ARTICLE 11. DISSOLUTION

Section 11.1 Liquidation. Upon the occurrence of any

event requiring dissolution as set forth in Section 10.1, if

the business of the Company is not continued by the remaining

Members pursuant to Section 10.2, the Company shall

immediately execute and deliver to the Secretary of State a

statement of its intent to dissolve. Upon filing the

statement of intent to dissolve, the Company shall cease to

carry on its business and shall wind up its affairs and

liquidate.

In the course of the dissolution and winding up the

affairs of the Company, every effort shall be made to sell the

assets of the Company for cash so that the distribution may be

made to the Members in cash. If the Company's assets include

notes secured by deeds of trust on properties which the

Company or an Affiliate has sold, said notes and deeds of

trust may be distributed in kind to the Members if the Members

may legally accept same, and shall be valued at one hundred

percent (100%) of the unpaid principal balance of said notes,

plus accrued interest at the time of such distribution. Any

assets including notes secured by deeds of trust which are

owned by the Company and cannot conveniently or economically

be converted into cash, may be distributed in kind to the

Members. Unless the Members otherwise agree in writing, each

Member shall receive a proportionate share of each of those

assets which are to be distributed in kind.
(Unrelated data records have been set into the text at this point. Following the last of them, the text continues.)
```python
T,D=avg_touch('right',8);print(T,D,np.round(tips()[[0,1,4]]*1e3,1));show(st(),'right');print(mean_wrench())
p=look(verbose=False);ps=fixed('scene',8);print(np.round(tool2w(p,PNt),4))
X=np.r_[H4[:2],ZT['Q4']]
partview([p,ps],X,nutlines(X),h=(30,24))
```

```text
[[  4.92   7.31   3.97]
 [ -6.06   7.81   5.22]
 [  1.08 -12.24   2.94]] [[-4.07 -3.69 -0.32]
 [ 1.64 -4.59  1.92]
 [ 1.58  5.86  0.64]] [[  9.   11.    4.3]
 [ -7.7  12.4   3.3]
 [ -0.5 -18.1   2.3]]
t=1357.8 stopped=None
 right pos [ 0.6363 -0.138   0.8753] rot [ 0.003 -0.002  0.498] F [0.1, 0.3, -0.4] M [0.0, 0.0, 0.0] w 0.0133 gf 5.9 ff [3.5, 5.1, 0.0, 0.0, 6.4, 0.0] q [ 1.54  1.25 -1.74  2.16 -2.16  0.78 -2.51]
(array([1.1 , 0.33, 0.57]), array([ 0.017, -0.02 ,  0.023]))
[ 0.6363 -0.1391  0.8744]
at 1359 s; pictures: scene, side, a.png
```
Section 11.2 Distribution of Assets. During the

Liquidation of the Company, the Members shall continue to

share profits and losses in the same proportions as before

dissolution. In settling accounts after dissolution, (i) the

outstanding balance of the AEC Loan and all accrued but unpaid

interest thereon shall be repaid by AEC to the extent not

deemed paid pursuant to this Section 11.2 and Sections

7.3(a)(iii) and 7.3(b), (ii) the aggregate amount of all prior

distributions of Net Available Cash to a Member pursuant to

Section 7.3(a)(v) in excess of the additional amount of Net

Available Cash that such Member would receive if the aggregate

amount of all prior distributions of Net Available Cash to the

Members pursuant to Section 7.3(a)(v) were repaid to the

Company and distributed to the Members as Net Available Cash

in Liquidation of the Company pursuant to this Section 11.2

and Section 7.3(a) shall be paid by such Member to the other

Member, and (iii) the proceeds from the Liquidation of the

Company's assets shall be applied as follows:

(a) To creditors of the Company, in the order of

priority as provided by law, other than debts owed to Members

for their contributions; and

(b) To the Members in accordance with Section 7.3;

provided, however, that (i) no distributions of Net Available

Cash in Liquidation of the Company shall be made pursuant to

Section 7.3(a)(v), and (ii) if immediately prior to such

Liquidation $20,000,000 exceeds the sum of (A) 50% of the

aggregate distributions to CCLI pursuant to Section 7.3(a)(vi)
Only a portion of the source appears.